While consistent, uniform coverage can be challenging, the robustness of a library preparation kit depends on its ability to accurately and uniformly cover a variety of challenging genomes with varying GC content. ThruPLEX DNA-Seq HV is able to produce consistent GC coverage spanning the input range for gDNA (Figure 3), as well as inputs with a variety of GC contents (Figure 4).

Improved library coverage with the HV protocol

Libraries were generated from gDNA, with input amounts that span the overlapping input ranges of ThruPLEX DNA-Seq HV and ThruPLEX DNA-seq kits, using their respective protocols. The ThruPLEX DNA-Seq HV libraries show substantially better coverage at both inputs, as indicated by the improvements in uniform coverage (Table 2). These improvements in uniform coverage were made without sacrificing mapping, chimera, or duplication rates.

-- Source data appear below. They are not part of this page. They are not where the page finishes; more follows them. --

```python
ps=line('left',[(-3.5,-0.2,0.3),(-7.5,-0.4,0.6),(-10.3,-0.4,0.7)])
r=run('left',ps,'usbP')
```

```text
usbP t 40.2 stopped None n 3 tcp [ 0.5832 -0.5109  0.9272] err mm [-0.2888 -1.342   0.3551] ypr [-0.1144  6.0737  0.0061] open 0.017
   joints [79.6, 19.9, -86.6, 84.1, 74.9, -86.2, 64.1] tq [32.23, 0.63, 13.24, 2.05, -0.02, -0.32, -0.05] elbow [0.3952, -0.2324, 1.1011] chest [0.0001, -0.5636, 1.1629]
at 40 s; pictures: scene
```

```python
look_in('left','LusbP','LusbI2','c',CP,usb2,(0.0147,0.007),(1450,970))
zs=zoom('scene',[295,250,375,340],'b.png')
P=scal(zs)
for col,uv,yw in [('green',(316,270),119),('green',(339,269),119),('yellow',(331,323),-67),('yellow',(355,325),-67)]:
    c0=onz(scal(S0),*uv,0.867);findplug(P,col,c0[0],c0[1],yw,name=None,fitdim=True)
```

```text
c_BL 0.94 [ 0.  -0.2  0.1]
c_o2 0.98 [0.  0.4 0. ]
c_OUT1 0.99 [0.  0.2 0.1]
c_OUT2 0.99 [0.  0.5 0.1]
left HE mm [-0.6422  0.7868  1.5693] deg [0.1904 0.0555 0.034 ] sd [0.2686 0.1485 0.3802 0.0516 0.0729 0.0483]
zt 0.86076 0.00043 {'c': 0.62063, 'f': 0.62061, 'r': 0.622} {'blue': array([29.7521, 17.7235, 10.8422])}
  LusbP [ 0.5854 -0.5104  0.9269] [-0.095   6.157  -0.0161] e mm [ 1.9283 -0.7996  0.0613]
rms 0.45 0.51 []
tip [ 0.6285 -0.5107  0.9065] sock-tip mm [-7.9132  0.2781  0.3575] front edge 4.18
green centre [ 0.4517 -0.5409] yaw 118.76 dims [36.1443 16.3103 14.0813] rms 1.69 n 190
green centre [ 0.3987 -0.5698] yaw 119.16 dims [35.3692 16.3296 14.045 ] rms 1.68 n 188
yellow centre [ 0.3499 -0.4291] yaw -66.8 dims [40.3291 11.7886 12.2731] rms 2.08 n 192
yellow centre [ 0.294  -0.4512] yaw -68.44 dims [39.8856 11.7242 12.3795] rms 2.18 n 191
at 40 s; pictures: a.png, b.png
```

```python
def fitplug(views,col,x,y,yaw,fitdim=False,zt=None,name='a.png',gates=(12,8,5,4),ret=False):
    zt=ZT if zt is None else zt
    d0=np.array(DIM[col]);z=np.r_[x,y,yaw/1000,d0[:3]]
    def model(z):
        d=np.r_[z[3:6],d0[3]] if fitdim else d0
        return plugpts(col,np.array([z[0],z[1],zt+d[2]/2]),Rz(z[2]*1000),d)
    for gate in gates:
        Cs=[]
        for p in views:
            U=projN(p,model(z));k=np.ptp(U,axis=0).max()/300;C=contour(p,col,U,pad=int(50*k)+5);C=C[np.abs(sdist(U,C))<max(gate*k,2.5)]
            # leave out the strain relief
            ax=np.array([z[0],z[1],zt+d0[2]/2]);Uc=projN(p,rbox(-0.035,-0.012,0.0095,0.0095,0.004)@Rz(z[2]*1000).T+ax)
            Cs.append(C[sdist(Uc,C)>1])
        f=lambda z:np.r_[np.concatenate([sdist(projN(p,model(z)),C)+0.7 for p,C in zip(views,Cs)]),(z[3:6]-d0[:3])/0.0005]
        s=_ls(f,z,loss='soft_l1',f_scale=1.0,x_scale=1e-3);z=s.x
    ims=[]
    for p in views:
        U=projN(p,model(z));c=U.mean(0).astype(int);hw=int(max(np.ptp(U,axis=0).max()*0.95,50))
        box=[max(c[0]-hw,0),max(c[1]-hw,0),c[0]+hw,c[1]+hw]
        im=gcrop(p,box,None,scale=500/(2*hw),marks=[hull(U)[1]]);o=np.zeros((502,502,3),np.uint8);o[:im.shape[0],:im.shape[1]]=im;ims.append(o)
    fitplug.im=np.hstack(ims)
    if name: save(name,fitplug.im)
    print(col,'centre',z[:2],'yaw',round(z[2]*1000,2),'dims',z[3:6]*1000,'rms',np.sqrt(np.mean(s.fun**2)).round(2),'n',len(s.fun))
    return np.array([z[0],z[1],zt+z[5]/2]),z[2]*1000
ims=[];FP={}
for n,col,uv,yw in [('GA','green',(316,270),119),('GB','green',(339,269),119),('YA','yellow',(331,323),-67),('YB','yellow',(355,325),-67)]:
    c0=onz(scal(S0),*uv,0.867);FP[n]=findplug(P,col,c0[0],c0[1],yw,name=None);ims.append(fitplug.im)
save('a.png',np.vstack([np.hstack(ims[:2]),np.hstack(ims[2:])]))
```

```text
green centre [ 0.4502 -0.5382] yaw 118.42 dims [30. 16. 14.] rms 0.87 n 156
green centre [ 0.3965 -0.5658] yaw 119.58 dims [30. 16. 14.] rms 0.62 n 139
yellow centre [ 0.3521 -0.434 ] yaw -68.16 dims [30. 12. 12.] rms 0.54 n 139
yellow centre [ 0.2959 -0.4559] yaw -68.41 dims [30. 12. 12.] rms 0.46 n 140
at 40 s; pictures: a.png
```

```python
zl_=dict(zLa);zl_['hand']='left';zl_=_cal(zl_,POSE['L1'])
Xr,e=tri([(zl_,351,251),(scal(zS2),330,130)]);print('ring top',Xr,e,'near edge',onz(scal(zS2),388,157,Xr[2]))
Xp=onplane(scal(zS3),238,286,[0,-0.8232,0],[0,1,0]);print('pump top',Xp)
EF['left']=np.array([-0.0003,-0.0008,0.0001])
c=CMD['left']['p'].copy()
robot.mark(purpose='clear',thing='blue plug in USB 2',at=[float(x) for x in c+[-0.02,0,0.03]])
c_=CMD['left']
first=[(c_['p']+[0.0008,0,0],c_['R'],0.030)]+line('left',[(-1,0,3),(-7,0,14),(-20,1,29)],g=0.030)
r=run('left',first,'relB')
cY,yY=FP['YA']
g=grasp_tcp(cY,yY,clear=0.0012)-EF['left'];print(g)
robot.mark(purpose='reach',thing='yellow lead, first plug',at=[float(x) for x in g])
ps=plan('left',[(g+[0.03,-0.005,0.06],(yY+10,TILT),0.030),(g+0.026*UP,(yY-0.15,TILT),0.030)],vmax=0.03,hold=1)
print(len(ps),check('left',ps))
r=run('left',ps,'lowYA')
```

The ThruPLEX DNA-Seq HV library preparation kit for Illumina sequencing platforms elevates the ThruPLEX family by increasing starting input volume and expanding the amount of starting material when compared to previous ThruPLEX DNA-seq kits. Along with these improvements, this advanced system retains the coveted single-tube workflow with no intermediate cleanup, which is synonymous with ThruPLEX DNA-seq technology. Through workflow optimization and reformulation, this kit provides substantial improvements in coverage of regions with increasing GC content. ThruPLEX DNA-Seq HV is a simple, fast, and accurate system with three addition-only steps that can be completed in a single tube in just two hours.

DNA preparation

Human genomic DNA from EMD Millipore (69237) or Horizon Discovery (HD701) and bacterial genomic DNA from Haemophilus influenzae 51907D-5, Escherichia coli 11303, or Rhodopseudomonas palustris BAA-98D-5 (ATCC) were sheared on a Covaris M220 following the 250-bp shearing protocol. Sheared input material was evaluated for correct size on an Agilent 2100 BioAnalyzer using High Sensitivity DNA Reagents. The concentration of these samples was measured using a Qubit 2.0 Fluorometer with the dsDNA High Sensitivity Assay Kit (Thermo Fisher Scientific).

Library preparation

Libraries were prepared as per the manufacturer's instructions using the ThruPLEX DNA-Seq HV kit or the ThruPLEX DNA-Seq Kit. All libraries were generated using dual indexes. Amplified libraries were pooled and then purified using AMPure XP beads (Beckman Coulter) and eluted in low TE buffer for whole-genome sequencing (WGS). Purified libraries' size was assessed on the Agilent 2100 BioAnalyzer using High Sensitivity DNA Reagents. Libraries were quantified by qPCR using Takara Bio's Library Quantification Kit, or Qubit 2.0 Fluorometer with the dsDNA High Sensitivity Assay Kit (Thermo Fisher Scientific).

Illumina sequencing

Quantified post-PCR libraries were pooled and loaded onto an Illumina MiSeq® V3 or NextSeq 500/550 v2.5 flow cell for sequencing, following Illumina-recommended loading concentrations.

Data analysis

For WGS data, reads were merged using FastQC and downsampled to equal numbers across all samples using seqtk. Adapters were trimmed using trimmomatic and each library was aligned to hg19 using Bowtie 2 and converted to sam format. Sam files were converted to bam files using samtools. Library metrics were collected from bam files using the following: Picard Tools, MarkDuplicates, AlignmentSummaryMetrics, CollectInsertSizeMetrics, CollectGcBiasMetrics, and CollectWgsMetrics.

Chen Y. C., Liu T., Yu C. H., Chiang T. Y., Hwang C. C. Effects of GC bias in next-generation-sequencing data on de novo genome assembly. PLoS One 8, e62856 (2013).

Tan, G., Opitz, L., Schlapbach, R. et al. Long fragments achieve lower base quality in Illumina paired-end sequencing. Sci. Rep. 9, 2856 (2019).